Wealthy families and celebrities purchased kidnap insurance, hired armed chauffeurs and bodyguards, and carried loaded handguns. Some sent their children to school or summer camp in Europe to get them out of harm’s way. “Recent Kidnappings in America” was a regular feature in the New York Times, while Time magazine included kidnappings in its weekly list of notable births, deaths, and other milestones.

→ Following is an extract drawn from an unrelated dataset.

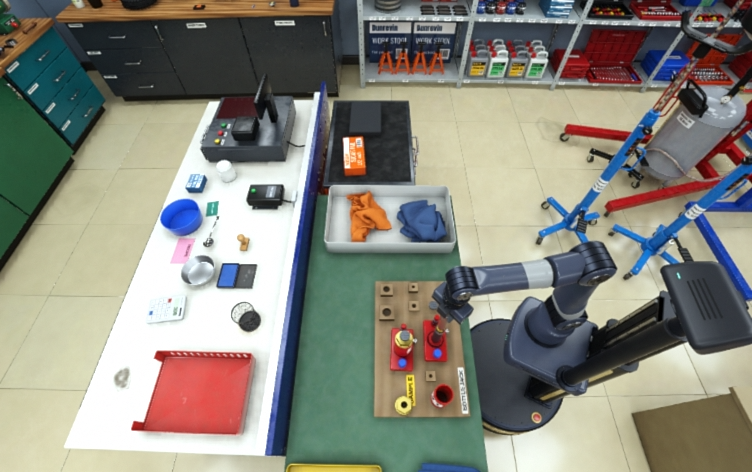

The Snatch Racket is the story of a crime epidemic that so frightened families that it undermined confidence in law enforcement and government in general. In response, President Franklin D. Roosevelt waged a three-year War against Kidnappers with J. Edgar Hoover and his G-men (newly empowered to carry weapons and make arrests) on the front lines. This first U.S. war against terrorism revolutionized and modernized law enforcement in the United States, dramatically expanding the powers of the federal government in the fight against not only kidnapping but many new types of interstate crime.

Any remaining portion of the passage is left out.